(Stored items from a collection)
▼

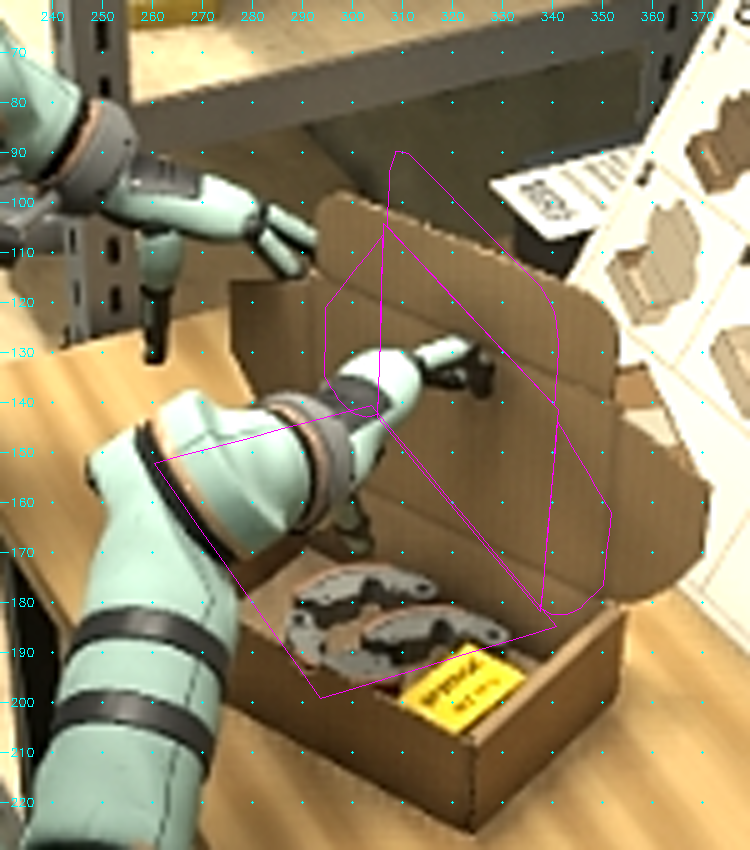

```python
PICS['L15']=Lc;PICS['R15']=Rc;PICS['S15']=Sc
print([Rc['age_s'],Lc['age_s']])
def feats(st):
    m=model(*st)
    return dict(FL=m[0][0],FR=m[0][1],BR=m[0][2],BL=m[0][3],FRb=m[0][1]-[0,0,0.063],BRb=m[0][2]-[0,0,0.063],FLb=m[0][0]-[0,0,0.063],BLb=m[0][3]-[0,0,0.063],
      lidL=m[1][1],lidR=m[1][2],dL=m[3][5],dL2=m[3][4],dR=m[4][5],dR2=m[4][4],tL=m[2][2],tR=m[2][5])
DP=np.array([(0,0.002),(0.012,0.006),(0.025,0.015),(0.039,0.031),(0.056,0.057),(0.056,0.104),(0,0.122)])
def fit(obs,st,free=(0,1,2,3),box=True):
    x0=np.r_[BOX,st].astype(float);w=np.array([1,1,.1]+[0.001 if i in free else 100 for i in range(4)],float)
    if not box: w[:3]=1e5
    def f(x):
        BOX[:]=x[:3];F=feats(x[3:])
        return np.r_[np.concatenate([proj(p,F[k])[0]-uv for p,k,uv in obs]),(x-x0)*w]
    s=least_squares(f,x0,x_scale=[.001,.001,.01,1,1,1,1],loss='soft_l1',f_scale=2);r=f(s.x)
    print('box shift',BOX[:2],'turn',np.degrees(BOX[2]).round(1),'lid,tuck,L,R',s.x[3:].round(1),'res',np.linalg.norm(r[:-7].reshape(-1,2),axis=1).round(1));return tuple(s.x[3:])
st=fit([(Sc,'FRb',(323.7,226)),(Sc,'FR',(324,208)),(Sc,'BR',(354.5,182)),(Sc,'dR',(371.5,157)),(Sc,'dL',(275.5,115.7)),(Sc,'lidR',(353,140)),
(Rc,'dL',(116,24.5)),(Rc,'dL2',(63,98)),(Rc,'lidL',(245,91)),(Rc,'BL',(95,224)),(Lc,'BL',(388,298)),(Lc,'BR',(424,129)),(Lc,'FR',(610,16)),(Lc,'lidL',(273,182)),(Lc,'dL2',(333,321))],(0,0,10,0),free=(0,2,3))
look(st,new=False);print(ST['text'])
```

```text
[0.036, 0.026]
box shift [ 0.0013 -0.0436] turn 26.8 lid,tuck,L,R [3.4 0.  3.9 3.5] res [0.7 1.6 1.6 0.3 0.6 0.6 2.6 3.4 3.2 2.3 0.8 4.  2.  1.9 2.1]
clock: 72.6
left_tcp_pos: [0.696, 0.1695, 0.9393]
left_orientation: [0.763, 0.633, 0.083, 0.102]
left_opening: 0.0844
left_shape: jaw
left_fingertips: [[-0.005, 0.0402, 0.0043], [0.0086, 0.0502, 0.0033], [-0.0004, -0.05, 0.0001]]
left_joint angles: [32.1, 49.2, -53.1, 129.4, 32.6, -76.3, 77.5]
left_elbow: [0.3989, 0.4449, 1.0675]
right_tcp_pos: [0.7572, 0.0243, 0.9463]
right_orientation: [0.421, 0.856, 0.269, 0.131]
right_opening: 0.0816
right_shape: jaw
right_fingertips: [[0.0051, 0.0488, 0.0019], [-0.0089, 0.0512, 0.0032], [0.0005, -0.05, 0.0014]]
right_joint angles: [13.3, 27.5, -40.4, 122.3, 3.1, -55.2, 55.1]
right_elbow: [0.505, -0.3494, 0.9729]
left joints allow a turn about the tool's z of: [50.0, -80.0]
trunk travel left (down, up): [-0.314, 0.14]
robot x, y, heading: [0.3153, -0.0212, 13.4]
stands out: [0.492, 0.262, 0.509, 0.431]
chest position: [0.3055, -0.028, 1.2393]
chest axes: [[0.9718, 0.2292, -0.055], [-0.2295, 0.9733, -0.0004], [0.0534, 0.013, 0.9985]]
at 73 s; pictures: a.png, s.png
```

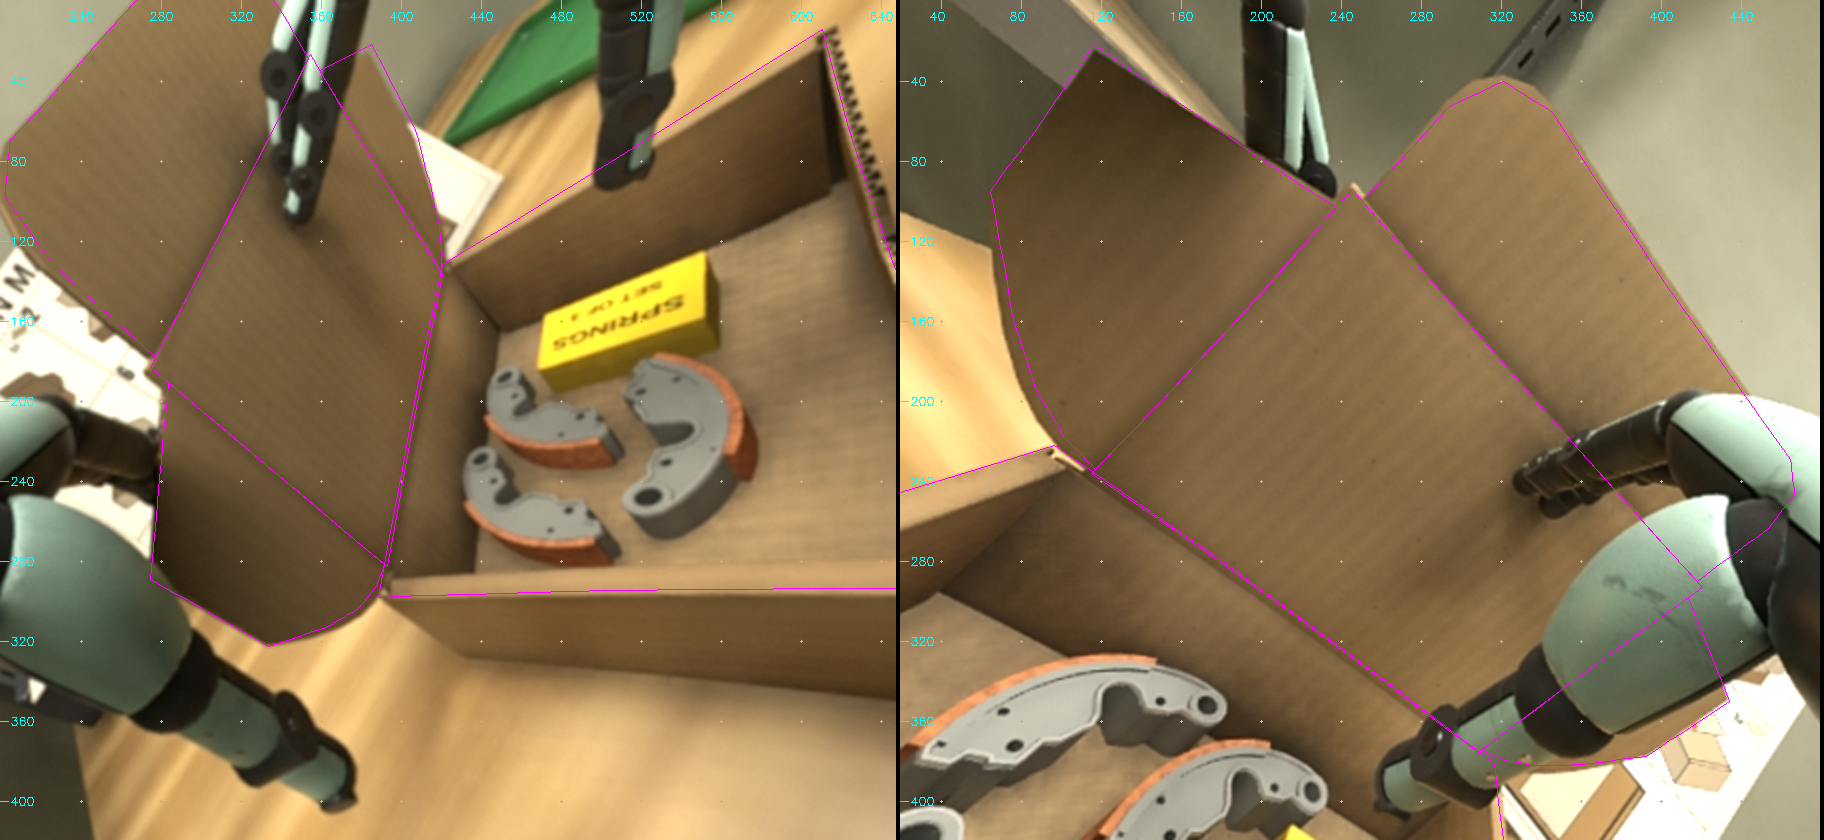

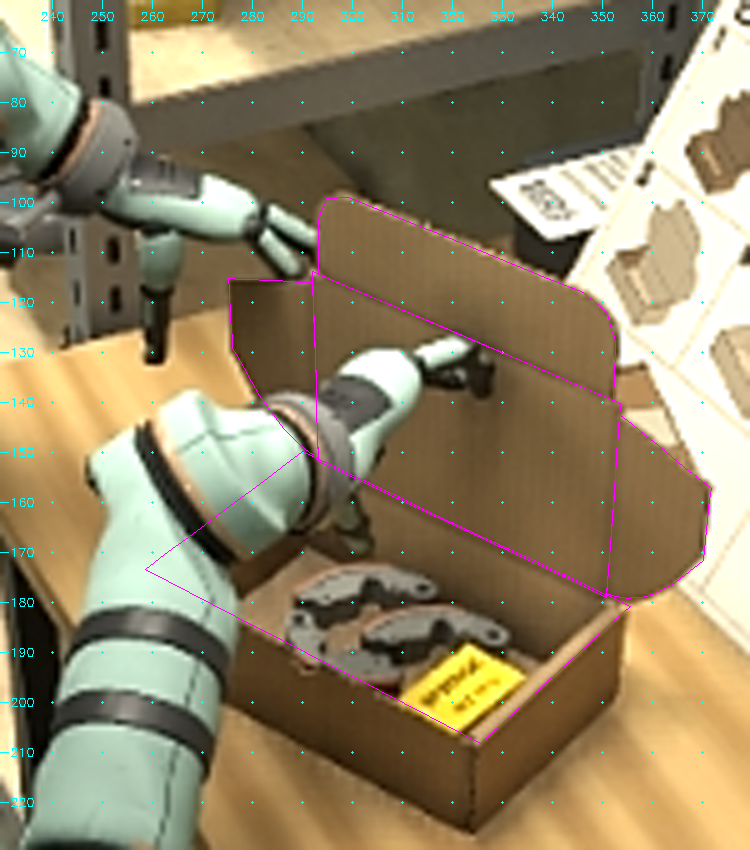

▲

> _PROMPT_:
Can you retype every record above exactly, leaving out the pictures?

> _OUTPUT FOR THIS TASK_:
```python
PICS['L15']=Lc;PICS['R15']=Rc;PICS['S15']=Sc
print([Rc['age_s'],Lc['age_s']])
def feats(st):
    m=model(*st)
    return dict(FL=m[0][0],FR=m[0][1],BR=m[0][2],BL=m[0][3],FRb=m[0][1]-[0,0,0.063],BRb=m[0][2]-[0,0,0.063],FLb=m[0][0]-[0,0,0.063],BLb=m[0][3]-[0,0,0.063],
      lidL=m[1][1],lidR=m[1][2],dL=m[3][5],dL2=m[3][4],dR=m[4][5],dR2=m[4][4],tL=m[2][2],tR=m[2][5])
DP=np.array([(0,0.002),(0.012,0.006),(0.025,0.015),(0.039,0.031),(0.056,0.057),(0.056,0.104),(0,0.122)])
def fit(obs,st,free=(0,1,2,3),box=True):
    x0=np.r_[BOX,st].astype(float);w=np.array([1,1,.1]+[0.001 if i in free else 100 for i in range(4)],float)
    if not box: w[:3]=1e5
    def f(x):
        BOX[:]=x[:3];F=feats(x[3:])
        return np.r_[np.concatenate([proj(p,F[k])[0]-uv for p,k,uv in obs]),(x-x0)*w]
    s=least_squares(f,x0,x_scale=[.001,.001,.01,1,1,1,1],loss='soft_l1',f_scale=2);r=f(s.x)
    print('box shift',BOX[:2],'turn',np.degrees(BOX[2]).round(1),'lid,tuck,L,R',s.x[3:].round(1),'res',np.linalg.norm(r[:-7].reshape(-1,2),axis=1).round(1));return tuple(s.x[3:])
st=fit([(Sc,'FRb',(323.7,226)),(Sc,'FR',(324,208)),(Sc,'BR',(354.5,182)),(Sc,'dR',(371.5,157)),(Sc,'dL',(275.5,115.7)),(Sc,'lidR',(353,140)),
(Rc,'dL',(116,24.5)),(Rc,'dL2',(63,98)),(Rc,'lidL',(245,91)),(Rc,'BL',(95,224)),(Lc,'BL',(388,298)),(Lc,'BR',(424,129)),(Lc,'FR',(610,16)),(Lc,'lidL',(273,182)),(Lc,'dL2',(333,321))],(0,0,10,0),free=(0,2,3))
look(st,new=False);print(ST['text'])
```

```text
[0.036, 0.026]
box shift [ 0.0013 -0.0436] turn 26.8 lid,tuck,L,R [3.4 0.  3.9 3.5] res [0.7 1.6 1.6 0.3 0.6 0.6 2.6 3.4 3.2 2.3 0.8 4.  2.  1.9 2.1]
clock: 72.6
left_tcp_pos: [0.696, 0.1695, 0.9393]
left_orientation: [0.763, 0.633, 0.083, 0.102]
left_opening: 0.0844
left_shape: jaw
left_fingertips: [[-0.005, 0.0402, 0.0043], [0.0086, 0.0502, 0.0033], [-0.0004, -0.05, 0.0001]]
left_joint angles: [32.1, 49.2, -53.1, 129.4, 32.6, -76.3, 77.5]
left_elbow: [0.3989, 0.4449, 1.0675]
right_tcp_pos: [0.7572, 0.0243, 0.9463]
right_orientation: [0.421, 0.856, 0.269, 0.131]
right_opening: 0.0816
right_shape: jaw
right_fingertips: [[0.0051, 0.0488, 0.0019], [-0.0089, 0.0512, 0.0032], [0.0005, -0.05, 0.0014]]
right_joint angles: [13.3, 27.5, -40.4, 122.3, 3.1, -55.2, 55.1]
right_elbow: [0.505, -0.3494, 0.9729]
left joints allow a turn about the tool's z of: [50.0, -80.0]
trunk travel left (down, up): [-0.314, 0.14]
robot x, y, heading: [0.3153, -0.0212, 13.4]
stands out: [0.492, 0.262, 0.509, 0.431]
chest position: [0.3055, -0.028, 1.2393]
chest axes: [[0.9718, 0.2292, -0.055], [-0.2295, 0.9733, -0.0004], [0.0534, 0.013, 0.9985]]
at 73 s; pictures: a.png, s.png
```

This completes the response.